While a bond issue in Germany in 2016 kept the business afloat, the subsequent failure to get underwriters for a proposed refinancing by issuing more shares meant the company was doomed. Incredibly, its renumeration committee was recommending increasing directors' bonuses at this time. An internal review in July 2017 identified a £695m shortfall on previously stated work-in-progress, etc, value. The new acting CEO topped this up by adding £150m, thus getting almost three quarters of the way to the eventual 'black hole' of £1.2bn.
Carillion had, apparently, 'burned' £850m in only one year, after making purportedly reasonable progress over its previous years of trading, and this only became visible over a couple of months under the review. The company's pension fund deficit had increased to almost a billion pounds by this time, and in addition to lavish and increasingly exorbitant directors' bonuses, £441m had been paid out in dividends between 2011 and 2016, while only £246m had gone towards the pension fund deficit.
Interestingly, between 2009 and 2018, borrowings had gone from £242m to £1.3bn, while in 2015 the board passed a resolution removing any future clawback on their bonuses for corporate failure. When it came to their own interests, they appear to have been prescient.
The circumstantial evidence was always there for all to see, and the author, with the help of a parliamentary inquiry report and a House of Commons Library briefing note, provides the forensics. None has confessed to causing the impoverishment or reduction of means of many thousands of people, whether as employees, subcontractors, suppliers or pension fund beneficiaries. Politicians have exclaimed and sought to provide pithy quotes, but the oligarch's club which the author says the board had either already become members of, or aspired to join, has just sailed on.
The pension fund liability eventually amounted to £2.5bn, and this hole was filled by the taxpayer, except for the 10% the beneficiaries lost off their pensions. Needless to say, the directors had their own pension arrangements, and these were kept fully funded, along with generous pay-offs to directors who were sacked. The UK Government, while reviewing their own contracts with Carillion on the basis it was going to go bust, were still handing out new contracts to them through a consortium-based contracting process.
The UK Government had also warned local authorities to prepare for Carillion's demise. While large institutional investor, Aberdeen Standard, had seen the writing on the wall some time earlier, another Edinburgh investment house, Kiltearn Partners, would only do so later, having been 'flabbergasted' by the Carillion directors maintaining the £845m hole in their accounts had arisen apparently from nowhere. Investors got their fingers burned, but subcontractors got nothing, and no warnings were given to them by the UK Government.

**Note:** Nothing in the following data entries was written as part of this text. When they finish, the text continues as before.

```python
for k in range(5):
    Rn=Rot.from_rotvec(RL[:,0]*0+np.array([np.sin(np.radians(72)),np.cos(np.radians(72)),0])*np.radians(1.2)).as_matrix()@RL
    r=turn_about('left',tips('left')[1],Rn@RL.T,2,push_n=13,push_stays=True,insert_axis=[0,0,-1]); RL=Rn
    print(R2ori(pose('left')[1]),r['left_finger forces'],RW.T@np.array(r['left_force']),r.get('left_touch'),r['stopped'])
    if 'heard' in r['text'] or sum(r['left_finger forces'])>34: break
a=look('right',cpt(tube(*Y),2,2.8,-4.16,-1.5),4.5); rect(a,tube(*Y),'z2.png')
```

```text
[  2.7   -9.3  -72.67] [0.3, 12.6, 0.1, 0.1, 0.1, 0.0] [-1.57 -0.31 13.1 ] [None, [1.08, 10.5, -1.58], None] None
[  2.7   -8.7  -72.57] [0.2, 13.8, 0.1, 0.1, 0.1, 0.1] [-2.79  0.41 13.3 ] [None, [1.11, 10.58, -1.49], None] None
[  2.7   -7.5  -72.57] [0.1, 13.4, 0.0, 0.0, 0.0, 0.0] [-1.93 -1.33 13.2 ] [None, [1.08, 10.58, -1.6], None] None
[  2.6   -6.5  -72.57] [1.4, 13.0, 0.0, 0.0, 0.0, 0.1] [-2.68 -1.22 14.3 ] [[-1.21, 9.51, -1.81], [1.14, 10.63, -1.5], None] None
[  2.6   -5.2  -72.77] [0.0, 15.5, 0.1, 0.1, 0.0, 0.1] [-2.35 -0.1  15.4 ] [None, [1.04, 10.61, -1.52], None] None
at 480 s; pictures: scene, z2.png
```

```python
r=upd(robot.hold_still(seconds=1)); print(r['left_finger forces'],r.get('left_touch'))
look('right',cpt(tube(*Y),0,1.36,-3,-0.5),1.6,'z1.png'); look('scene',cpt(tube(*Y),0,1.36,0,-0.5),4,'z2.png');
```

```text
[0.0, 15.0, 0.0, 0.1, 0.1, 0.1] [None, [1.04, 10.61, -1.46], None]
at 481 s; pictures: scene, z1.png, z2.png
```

For the Carillion directors to maintain that they couldn't see this 'perfect storm' coming is 'incredible'. They were shrewd enough in safeguarding their own interests when it came to salaries, bonuses, termination payments and pension contributions. Much of the book is taken up with all the financial scandals we have had in recent times, and justifiably places blame for these on the mid-1980's 'Big Bang' in the City of London created by Mrs Thatcher's deregulation, which erupted in the huge financial crisis of 2008. Carillion's directors pleaded desperately with the UK Government, not just for a bail out, but for immunity. Unlike the banks, they got neither.

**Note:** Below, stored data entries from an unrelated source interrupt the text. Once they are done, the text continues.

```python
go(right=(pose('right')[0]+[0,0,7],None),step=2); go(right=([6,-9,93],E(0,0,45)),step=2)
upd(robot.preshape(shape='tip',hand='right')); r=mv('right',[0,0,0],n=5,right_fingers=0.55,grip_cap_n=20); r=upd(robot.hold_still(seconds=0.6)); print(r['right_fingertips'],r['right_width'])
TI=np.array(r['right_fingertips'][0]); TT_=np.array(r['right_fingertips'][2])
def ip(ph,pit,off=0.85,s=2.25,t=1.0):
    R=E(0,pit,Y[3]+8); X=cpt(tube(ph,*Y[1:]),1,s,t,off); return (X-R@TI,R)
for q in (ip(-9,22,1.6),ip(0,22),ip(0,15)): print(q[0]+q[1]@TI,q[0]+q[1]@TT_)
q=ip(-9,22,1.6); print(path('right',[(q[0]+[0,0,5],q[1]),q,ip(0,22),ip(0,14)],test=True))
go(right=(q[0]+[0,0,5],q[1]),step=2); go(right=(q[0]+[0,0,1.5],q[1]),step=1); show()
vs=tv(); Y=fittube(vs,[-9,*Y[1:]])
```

The long and short of it is that Carillion's directors thought they were members of the inner circle; the oligarch's club. Like the clearing bankers who had blundered into the hugely dangerous territory of speculation undertaken by private equity investment banking, but using their customer's deposits, they likewise thought they were 'too big to fail', and would be bailed out. While clearing banks, now perhaps better known as retail banks, were bailed out, they are diminishing anyway. Their cost base is too high, and they deserve to go given they have, to varying degrees, been abusing their customers for years.
The latter part of the book is simply a reiteration of all the financial scandals and consequent ruination of many thousands of individuals over the past 30 years or so, and flags up the almost universal lack of criminal prosecutions here. Linking all this with the financial wreckage of Carillion seems somewhat tenuous, given it was peripheral rather than at the heart of this insidious financial rot that is destroying the UK. The book posits Carillion as a Ponzi Scheme. We now have government where amorality rules, where no minister or official resigns for improper conduct, and it appears anything can be brazened out with the connivance of a complicit and manipulated media. Certainly not a good place to do honest business.